Pleșiță's various accounts implicated many other figures in Romania and abroad. Referring to his early activities in Cluj, he claimed first-hand information that poet and communist journalist Anatol E. Baconsky, later known for his dissenting opinions, was an informer of the Securitate (according to literary critic Paul Cernat, the version of events told by "a butcher" matched that of the Securitate's victims within the Sibiu Literary Circle). In the 1990s, former Securitate agents stated that the Soviet KGB had charged the Securitate with "infiltrating France." In his autobiography Red Horizons, Pleșiță's predecessor at the Foreign Intelligence Service, Pacepa, wrote that "Moscow attributed France as a field of action to the Romanian services." In a television interview in 1999, Pleșiță said that Ceauşescu and French Socialist Party leader François Mitterrand had had a "special relationship." Pleșiță also said Ceaușescu had directed at least 250,000 British pounds or $400,000 to Mitterrand's 1981 electoral campaign—which led to the first election of a Socialist President of France. In his retirement, Pleșiță stated that, during his time as head of the Foreign Intelligence Service, the Romanian government had assisted North Korean leader Kim Il Sung to hide a secret transfer of nuclear technology and equipment, to be used in the Asian country's non-civilian nuclear programme. Pleșiță said the transfer took place during a 1984 visit to Bucharest by Kim Il Sung. According to Pleșiță, "When leaving, the presidential train also had aboard the elements necessary for producing the nuclear bomb, which Ceaușescu had sold to his North Korean friend."

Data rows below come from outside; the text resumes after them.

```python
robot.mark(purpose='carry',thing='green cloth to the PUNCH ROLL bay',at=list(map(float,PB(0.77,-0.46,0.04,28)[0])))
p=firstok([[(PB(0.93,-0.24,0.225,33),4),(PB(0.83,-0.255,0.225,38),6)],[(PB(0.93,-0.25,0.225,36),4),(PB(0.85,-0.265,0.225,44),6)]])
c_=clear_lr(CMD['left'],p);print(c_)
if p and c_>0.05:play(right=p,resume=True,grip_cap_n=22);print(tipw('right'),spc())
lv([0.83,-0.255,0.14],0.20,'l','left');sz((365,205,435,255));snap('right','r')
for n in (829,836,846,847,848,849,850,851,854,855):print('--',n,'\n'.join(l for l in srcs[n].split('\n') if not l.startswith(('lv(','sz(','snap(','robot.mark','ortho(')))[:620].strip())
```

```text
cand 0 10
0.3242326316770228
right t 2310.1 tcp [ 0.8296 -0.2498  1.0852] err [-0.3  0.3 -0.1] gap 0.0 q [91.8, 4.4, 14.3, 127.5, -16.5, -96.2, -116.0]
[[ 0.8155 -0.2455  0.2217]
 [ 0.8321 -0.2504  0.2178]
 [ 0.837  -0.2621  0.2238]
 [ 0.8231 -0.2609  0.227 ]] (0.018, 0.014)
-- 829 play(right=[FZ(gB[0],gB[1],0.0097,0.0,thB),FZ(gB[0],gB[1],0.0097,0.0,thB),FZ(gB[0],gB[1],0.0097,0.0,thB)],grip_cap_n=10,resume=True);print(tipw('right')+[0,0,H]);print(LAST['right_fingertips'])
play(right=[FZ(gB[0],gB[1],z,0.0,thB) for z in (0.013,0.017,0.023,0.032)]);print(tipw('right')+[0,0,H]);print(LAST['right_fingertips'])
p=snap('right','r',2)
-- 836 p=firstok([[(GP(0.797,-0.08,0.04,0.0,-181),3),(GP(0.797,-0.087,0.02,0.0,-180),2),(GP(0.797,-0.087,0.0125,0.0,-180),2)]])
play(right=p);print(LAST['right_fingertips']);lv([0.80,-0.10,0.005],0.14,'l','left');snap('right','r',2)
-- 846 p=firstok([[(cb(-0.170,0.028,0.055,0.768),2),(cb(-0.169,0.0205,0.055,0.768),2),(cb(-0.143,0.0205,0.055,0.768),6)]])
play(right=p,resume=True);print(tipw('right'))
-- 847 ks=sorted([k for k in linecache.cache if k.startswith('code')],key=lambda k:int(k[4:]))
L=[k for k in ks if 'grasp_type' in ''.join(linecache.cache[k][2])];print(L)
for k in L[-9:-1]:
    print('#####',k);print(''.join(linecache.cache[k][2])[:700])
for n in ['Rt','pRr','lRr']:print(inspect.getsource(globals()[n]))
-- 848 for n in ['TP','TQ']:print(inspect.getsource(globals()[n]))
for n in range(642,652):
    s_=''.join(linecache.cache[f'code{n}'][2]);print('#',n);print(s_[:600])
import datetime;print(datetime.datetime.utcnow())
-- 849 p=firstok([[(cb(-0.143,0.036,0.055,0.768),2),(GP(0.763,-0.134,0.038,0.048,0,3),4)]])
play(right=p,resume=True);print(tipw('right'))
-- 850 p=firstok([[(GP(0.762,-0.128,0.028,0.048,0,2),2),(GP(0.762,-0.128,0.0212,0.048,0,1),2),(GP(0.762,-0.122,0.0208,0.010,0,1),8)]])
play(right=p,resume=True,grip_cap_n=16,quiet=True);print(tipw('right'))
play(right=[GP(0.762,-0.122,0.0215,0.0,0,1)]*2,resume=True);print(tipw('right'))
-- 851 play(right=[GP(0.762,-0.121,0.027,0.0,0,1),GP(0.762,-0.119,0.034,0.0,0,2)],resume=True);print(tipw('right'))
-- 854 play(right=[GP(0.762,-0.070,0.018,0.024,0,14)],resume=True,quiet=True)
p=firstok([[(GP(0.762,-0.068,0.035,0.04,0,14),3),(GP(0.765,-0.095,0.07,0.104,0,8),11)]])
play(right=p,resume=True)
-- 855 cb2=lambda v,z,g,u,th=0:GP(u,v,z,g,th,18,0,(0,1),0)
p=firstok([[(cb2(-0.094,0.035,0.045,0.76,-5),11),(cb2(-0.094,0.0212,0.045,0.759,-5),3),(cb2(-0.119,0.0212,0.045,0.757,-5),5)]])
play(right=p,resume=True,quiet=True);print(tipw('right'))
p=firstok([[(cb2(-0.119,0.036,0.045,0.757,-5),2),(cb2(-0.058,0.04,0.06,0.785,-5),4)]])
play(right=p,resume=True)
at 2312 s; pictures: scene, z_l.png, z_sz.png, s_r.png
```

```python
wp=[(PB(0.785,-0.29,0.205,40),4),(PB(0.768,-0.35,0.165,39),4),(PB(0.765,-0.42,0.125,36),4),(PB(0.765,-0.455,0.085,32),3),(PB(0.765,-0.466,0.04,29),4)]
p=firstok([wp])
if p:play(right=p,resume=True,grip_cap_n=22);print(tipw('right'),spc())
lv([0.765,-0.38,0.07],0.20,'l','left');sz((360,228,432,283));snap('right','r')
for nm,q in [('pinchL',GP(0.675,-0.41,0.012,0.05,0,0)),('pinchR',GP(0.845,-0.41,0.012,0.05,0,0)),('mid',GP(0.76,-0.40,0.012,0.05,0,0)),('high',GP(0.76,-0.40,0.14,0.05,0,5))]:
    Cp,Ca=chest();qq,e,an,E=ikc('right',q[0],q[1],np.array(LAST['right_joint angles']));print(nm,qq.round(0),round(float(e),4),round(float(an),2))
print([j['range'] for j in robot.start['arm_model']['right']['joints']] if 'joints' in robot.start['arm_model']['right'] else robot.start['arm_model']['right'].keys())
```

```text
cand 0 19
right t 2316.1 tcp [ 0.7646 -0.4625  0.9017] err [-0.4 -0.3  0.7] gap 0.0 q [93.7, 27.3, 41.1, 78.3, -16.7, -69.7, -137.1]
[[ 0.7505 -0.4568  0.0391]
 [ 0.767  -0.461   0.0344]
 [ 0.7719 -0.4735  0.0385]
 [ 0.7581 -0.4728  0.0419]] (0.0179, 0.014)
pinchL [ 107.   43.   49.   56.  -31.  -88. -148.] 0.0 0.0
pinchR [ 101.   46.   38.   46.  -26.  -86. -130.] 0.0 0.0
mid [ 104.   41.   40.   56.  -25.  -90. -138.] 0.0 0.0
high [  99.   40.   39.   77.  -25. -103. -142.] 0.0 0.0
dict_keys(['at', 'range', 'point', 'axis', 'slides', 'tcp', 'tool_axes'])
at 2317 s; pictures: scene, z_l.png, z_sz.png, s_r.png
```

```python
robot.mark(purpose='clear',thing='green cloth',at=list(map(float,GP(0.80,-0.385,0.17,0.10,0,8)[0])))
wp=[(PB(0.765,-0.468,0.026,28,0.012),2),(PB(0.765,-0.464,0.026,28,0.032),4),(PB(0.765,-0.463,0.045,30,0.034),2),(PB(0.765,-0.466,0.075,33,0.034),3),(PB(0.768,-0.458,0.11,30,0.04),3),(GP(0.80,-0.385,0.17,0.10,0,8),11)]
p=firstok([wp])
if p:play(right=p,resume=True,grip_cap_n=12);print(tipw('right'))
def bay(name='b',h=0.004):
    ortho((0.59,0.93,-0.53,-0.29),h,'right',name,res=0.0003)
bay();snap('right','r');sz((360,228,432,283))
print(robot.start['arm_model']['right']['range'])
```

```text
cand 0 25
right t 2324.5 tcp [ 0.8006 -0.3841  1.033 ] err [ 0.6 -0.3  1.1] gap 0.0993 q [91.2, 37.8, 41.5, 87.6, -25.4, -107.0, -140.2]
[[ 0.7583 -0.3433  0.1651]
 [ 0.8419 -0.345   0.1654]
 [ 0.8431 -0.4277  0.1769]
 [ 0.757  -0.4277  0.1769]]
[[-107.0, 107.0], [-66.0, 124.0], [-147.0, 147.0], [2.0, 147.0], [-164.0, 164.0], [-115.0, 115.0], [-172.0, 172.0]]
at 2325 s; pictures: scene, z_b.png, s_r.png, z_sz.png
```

Pleșiță died in September 2009 at age 80, after spending three months in a Bucharest sanatorium allegedly run by the Romanian Intelligence Service (SRI). He had suffered from several illnesses, including diabetes, but the cause of death was given as complications from a concussion. During his funeral service, held at the Capu Dealu Romanian Orthodox church in Curtea de Argeș, the SRI, obeying the family's wish, is said to have prevented reporters from witnessing the event. Intelligence Service spokespersons denied that the institution had overseen either Pleșiță's hospitalisation or his funeral.